Right off the bat, we scheduled Susannah for the summer of 1972 and Of Mice and Men for March ‘73, during which time Bilby’s Doll, a Gothic tale about a young girl unjustly accused of witchcraft, was being composed. Bilby’s Doll divided critics along the lines that would haunt the composer and us over the years: the New York School vs. Everybody Else. Bill Blender of TIME magazine wrote that too much of the action took place offstage, and Allen Hughes of the Times said it might be rescued by 45 minutes of cuts. Meanwhile Ann Holmes of the Houston Chronicle heralded it as a “triumphant addition to the repertoire.” The composer did make cuts for the subsequent performances in Omaha, where it was a big hit. Carlisle otherwise maintained his satisfaction with he opera, and it awaits a first-class revival.
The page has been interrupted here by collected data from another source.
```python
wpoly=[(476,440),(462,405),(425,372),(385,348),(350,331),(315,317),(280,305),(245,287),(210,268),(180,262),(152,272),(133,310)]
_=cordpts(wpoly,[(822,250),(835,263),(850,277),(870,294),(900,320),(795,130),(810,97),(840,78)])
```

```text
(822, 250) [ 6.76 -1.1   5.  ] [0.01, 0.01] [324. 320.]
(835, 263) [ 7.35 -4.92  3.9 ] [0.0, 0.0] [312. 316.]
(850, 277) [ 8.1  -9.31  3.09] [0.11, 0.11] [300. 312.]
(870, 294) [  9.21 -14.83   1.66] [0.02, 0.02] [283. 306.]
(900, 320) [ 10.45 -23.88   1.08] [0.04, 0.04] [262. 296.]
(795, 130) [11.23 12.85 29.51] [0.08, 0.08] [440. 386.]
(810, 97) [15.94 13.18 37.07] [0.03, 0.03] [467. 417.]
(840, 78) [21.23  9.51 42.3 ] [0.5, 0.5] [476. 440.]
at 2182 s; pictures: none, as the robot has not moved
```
Two other significant works preceded Of Mice and Men: Wuthering Heights (1958) in Santa Fe and The Passion of Jonathan Wade (1962) at New York City Opera. The former was recently issued on a recording by Milwaukee’s Florentine Opera to substantial acclaim.

“The Passion of Jonathan Wade’s powerful score, including larger than life choral numbers and touching arias, perfectly juxtaposes the intimate and the epic.”

HGO would commission a total revision of Wade in 1989 that I recall was a totally satisfying experience. Its powerful score, including larger than life choral numbers and touching arias, perfectly juxtaposes the intimate and the epic. It is Carlisle’s biggest piece.

When Carlisle was appointed to be the MD Anderson Chair Professor at the University of Houston, he moved to Houston from Tallahassee. Our friendship took a giant leap forward, with three-times-a-week “hard singles” tennis matches and countless dinners and lunches, one of which gave birth to the idea of the Houston Grand Opera Studio, conceived by us as a top-ranked young artist training program, drawing on resources of both of our institutions. Its alumni today comprise a “Who’s Who” list of prominent American operatic artists, including Eric Owens, Denyce Graves, Joyce DiDonato, Jamie Barton, and Ana Maria Martínez.

In 1980, Carlisle had another idea for an opera. He asked me what I thought of All the King’s Men, the 1946 novel by Robert Penn Warren, a semi-fictionalized story inspired by the life of the colorful Louisiana governor Huey P. Long, a character immortalized on film by Broderick Crawford. The idea led to the creation of Willie Stark— what a dream role for a baritone— and Timothy Nolen made the most of it. The opening night audience sprang to its feet at the Kennedy Center a couple of months later. Director Hal Prince created a vivid production that is etched on my mind to this day.

Our final collaboration was Carlisle’s only full-scale comic opera, Cold Sassy Tree, a hilarious adaptation of the Olive Ann Burns novel that centers on the May-September romance involving the boisterous septuagenarian Rucker Lattimore (premiered by Dean Peterson) and the much younger Miss Love Simpson, a role for Patricia Racette. It brims with delightfully colorful characters and enough down-home humor to keep you rolling in the aisles.

Carlisle’s final opera, Prince of Players, was premiered in Houston when he was 90 years old, a miracle that can be heard of Florentine Opera’s premiere recording, which was nominated for two 2021 GRAMMY awards: Best Contemporary Classical Composition and Best Opera Recording.

I personally hope the American Opera Establishment— not to forget the world’s— will rally around its composer laureate in 2026-2027. Susannah and Of Mice and Men will surely receive their due. It’s the others that should be widely showcased in the manner they deserve. They are among the greatest treasures of our culture.

— David Gockley was the general director of
Houston Grand Opera from 1972 to 2005, and
of San Francisco Opera from 2006 to 2016.